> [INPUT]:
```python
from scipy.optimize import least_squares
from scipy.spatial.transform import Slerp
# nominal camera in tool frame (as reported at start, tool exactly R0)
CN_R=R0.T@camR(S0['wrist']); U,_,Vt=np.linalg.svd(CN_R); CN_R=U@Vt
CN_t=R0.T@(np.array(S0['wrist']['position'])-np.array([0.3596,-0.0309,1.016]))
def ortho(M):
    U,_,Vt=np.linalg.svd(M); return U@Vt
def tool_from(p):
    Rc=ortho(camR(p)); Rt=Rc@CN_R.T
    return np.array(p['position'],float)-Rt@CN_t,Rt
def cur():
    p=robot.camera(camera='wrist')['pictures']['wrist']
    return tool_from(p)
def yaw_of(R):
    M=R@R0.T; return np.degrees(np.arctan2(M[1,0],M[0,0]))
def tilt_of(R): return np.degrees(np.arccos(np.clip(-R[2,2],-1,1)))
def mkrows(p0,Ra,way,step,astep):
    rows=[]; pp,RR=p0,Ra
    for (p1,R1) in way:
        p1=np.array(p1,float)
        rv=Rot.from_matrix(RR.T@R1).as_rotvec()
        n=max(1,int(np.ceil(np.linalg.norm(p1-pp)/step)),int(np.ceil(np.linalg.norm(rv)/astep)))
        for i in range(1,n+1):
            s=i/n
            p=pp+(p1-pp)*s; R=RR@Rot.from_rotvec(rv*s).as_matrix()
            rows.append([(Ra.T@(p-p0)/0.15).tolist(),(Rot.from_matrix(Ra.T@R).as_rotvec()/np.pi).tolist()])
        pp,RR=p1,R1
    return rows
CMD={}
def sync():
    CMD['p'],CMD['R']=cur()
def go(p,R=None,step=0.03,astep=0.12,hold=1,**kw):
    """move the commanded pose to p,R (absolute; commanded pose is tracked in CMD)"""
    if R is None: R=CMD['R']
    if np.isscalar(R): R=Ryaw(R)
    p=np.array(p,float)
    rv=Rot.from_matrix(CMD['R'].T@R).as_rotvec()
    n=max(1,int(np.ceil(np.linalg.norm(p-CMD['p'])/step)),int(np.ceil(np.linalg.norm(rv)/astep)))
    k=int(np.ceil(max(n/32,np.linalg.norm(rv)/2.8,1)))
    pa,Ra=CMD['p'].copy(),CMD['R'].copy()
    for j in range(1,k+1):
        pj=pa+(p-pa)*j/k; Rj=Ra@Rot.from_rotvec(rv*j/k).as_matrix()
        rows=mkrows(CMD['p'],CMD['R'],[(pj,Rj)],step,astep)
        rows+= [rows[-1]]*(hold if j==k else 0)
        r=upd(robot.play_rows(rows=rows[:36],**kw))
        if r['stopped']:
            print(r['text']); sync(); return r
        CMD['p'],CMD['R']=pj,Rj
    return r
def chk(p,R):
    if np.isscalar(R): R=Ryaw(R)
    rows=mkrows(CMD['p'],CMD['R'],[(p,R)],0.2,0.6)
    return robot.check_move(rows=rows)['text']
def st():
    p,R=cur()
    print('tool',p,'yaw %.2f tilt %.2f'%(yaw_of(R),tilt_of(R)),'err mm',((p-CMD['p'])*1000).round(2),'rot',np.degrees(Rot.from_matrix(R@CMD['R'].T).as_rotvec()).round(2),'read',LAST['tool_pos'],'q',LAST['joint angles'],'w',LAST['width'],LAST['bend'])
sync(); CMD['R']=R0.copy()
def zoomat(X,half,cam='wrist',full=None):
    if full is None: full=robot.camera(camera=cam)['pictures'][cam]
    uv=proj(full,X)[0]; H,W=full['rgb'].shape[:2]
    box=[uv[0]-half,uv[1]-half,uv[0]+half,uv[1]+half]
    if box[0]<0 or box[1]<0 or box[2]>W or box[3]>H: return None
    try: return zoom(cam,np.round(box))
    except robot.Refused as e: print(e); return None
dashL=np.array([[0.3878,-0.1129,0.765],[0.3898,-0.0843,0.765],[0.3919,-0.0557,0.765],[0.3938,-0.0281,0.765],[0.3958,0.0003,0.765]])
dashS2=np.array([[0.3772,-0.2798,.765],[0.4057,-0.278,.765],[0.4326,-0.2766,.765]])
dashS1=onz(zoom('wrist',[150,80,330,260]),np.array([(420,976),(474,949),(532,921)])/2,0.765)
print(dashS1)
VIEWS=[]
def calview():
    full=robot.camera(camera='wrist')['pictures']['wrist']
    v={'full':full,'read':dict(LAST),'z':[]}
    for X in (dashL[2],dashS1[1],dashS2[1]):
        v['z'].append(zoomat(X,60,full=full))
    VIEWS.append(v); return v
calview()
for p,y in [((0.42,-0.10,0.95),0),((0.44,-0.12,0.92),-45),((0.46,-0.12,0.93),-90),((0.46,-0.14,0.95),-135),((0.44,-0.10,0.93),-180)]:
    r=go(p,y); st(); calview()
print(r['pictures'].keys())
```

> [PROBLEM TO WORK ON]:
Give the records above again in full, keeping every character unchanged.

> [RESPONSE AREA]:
```python
from scipy.optimize import least_squares
from scipy.spatial.transform import Slerp
# nominal camera in tool frame (as reported at start, tool exactly R0)
CN_R=R0.T@camR(S0['wrist']); U,_,Vt=np.linalg.svd(CN_R); CN_R=U@Vt
CN_t=R0.T@(np.array(S0['wrist']['position'])-np.array([0.3596,-0.0309,1.016]))
def ortho(M):
    U,_,Vt=np.linalg.svd(M); return U@Vt
def tool_from(p):
    Rc=ortho(camR(p)); Rt=Rc@CN_R.T
    return np.array(p['position'],float)-Rt@CN_t,Rt
def cur():
    p=robot.camera(camera='wrist')['pictures']['wrist']
    return tool_from(p)
def yaw_of(R):
    M=R@R0.T; return np.degrees(np.arctan2(M[1,0],M[0,0]))
def tilt_of(R): return np.degrees(np.arccos(np.clip(-R[2,2],-1,1)))
def mkrows(p0,Ra,way,step,astep):
    rows=[]; pp,RR=p0,Ra
    for (p1,R1) in way:
        p1=np.array(p1,float)
        rv=Rot.from_matrix(RR.T@R1).as_rotvec()
        n=max(1,int(np.ceil(np.linalg.norm(p1-pp)/step)),int(np.ceil(np.linalg.norm(rv)/astep)))
        for i in range(1,n+1):
            s=i/n
            p=pp+(p1-pp)*s; R=RR@Rot.from_rotvec(rv*s).as_matrix()
            rows.append([(Ra.T@(p-p0)/0.15).tolist(),(Rot.from_matrix(Ra.T@R).as_rotvec()/np.pi).tolist()])
        pp,RR=p1,R1
    return rows
CMD={}
def sync():
    CMD['p'],CMD['R']=cur()
def go(p,R=None,step=0.03,astep=0.12,hold=1,**kw):
    """move the commanded pose to p,R (absolute; commanded pose is tracked in CMD)"""
    if R is None: R=CMD['R']
    if np.isscalar(R): R=Ryaw(R)
    p=np.array(p,float)
    rv=Rot.from_matrix(CMD['R'].T@R).as_rotvec()
    n=max(1,int(np.ceil(np.linalg.norm(p-CMD['p'])/step)),int(np.ceil(np.linalg.norm(rv)/astep)))
    k=int(np.ceil(max(n/32,np.linalg.norm(rv)/2.8,1)))
    pa,Ra=CMD['p'].copy(),CMD['R'].copy()
    for j in range(1,k+1):
        pj=pa+(p-pa)*j/k; Rj=Ra@Rot.from_rotvec(rv*j/k).as_matrix()
        rows=mkrows(CMD['p'],CMD['R'],[(pj,Rj)],step,astep)
        rows+= [rows[-1]]*(hold if j==k else 0)
        r=upd(robot.play_rows(rows=rows[:36],**kw))
        if r['stopped']:
            print(r['text']); sync(); return r
        CMD['p'],CMD['R']=pj,Rj
    return r
def chk(p,R):
    if np.isscalar(R): R=Ryaw(R)
    rows=mkrows(CMD['p'],CMD['R'],[(p,R)],0.2,0.6)
    return robot.check_move(rows=rows)['text']
def st():
    p,R=cur()
    print('tool',p,'yaw %.2f tilt %.2f'%(yaw_of(R),tilt_of(R)),'err mm',((p-CMD['p'])*1000).round(2),'rot',np.degrees(Rot.from_matrix(R@CMD['R'].T).as_rotvec()).round(2),'read',LAST['tool_pos'],'q',LAST['joint angles'],'w',LAST['width'],LAST['bend'])
sync(); CMD['R']=R0.copy()
def zoomat(X,half,cam='wrist',full=None):
    if full is None: full=robot.camera(camera=cam)['pictures'][cam]
    uv=proj(full,X)[0]; H,W=full['rgb'].shape[:2]
    box=[uv[0]-half,uv[1]-half,uv[0]+half,uv[1]+half]
    if box[0]<0 or box[1]<0 or box[2]>W or box[3]>H: return None
    try: return zoom(cam,np.round(box))
    except robot.Refused as e: print(e); return None
dashL=np.array([[0.3878,-0.1129,0.765],[0.3898,-0.0843,0.765],[0.3919,-0.0557,0.765],[0.3938,-0.0281,0.765],[0.3958,0.0003,0.765]])
dashS2=np.array([[0.3772,-0.2798,.765],[0.4057,-0.278,.765],[0.4326,-0.2766,.765]])
dashS1=onz(zoom('wrist',[150,80,330,260]),np.array([(420,976),(474,949),(532,921)])/2,0.765)
print(dashS1)
VIEWS=[]
def calview():
    full=robot.camera(camera='wrist')['pictures']['wrist']
    v={'full':full,'read':dict(LAST),'z':[]}
    for X in (dashL[2],dashS1[1],dashS2[1]):
        v['z'].append(zoomat(X,60,full=full))
    VIEWS.append(v); return v
calview()
for p,y in [((0.42,-0.10,0.95),0),((0.44,-0.12,0.92),-45),((0.46,-0.12,0.93),-90),((0.46,-0.14,0.95),-135),((0.44,-0.10,0.93),-180)]:
    r=go(p,y); st(); calview()
print(r['pictures'].keys())
```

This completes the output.